Damn the Man! Spring 2012

Contributors:

Arielle Cohen

Alec Cumming

Ryan Fernandez

Tasha Rennie

Megan Tremblay

 

 

Damn the Man!

In this spring issue of Damn the Man!, we traveled across the globe to discover the various ways that gender inequality has been institutionalized. What do we mean by institutionalizing gender? We’re glad you asked! Institutionalization is the process by which everyday gendered behavior in society becomes legitimized within the system through the development of policies and regulations. Gender roles become normalized as they are incorporated into larger societal structures and institutions, thus creating inequality. This inequality rests upon the passive acceptance by society that being a male is superior to any other gender.  Gender is generally accepted to be a socially constructed idea based upon our physical make-up.
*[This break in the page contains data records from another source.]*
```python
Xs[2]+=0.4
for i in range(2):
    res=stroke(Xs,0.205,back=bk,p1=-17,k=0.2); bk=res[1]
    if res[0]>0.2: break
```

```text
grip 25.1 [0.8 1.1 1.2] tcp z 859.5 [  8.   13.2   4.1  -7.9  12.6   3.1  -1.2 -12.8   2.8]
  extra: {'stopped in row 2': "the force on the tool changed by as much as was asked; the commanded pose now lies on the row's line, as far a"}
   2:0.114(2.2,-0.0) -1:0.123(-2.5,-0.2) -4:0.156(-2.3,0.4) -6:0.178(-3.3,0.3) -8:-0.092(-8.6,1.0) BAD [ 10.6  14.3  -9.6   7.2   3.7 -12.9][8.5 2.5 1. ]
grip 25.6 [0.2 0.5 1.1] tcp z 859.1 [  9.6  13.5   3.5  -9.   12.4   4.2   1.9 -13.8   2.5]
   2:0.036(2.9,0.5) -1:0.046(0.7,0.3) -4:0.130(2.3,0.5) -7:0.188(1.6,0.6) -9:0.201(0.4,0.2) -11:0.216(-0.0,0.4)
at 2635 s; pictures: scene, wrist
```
Despite the fluid nature of gender, it is still treated as a concrete notion within many societies that holds a lot of weight in determining how people are treated.

 

From the moment we are born, the first question that people ask is: Is it a boy, or is it a girl? Even before we inquire about the health of the baby, we have this need to know their gender. Why does it matter so much? Why do we have to identify one another first and foremost based upon our gender before we can conceptualize them as a person? We rarely take the time to reflect on how the answer to that first question will not only permanently mark your identity but will dictate the various opportunities available to you later in life.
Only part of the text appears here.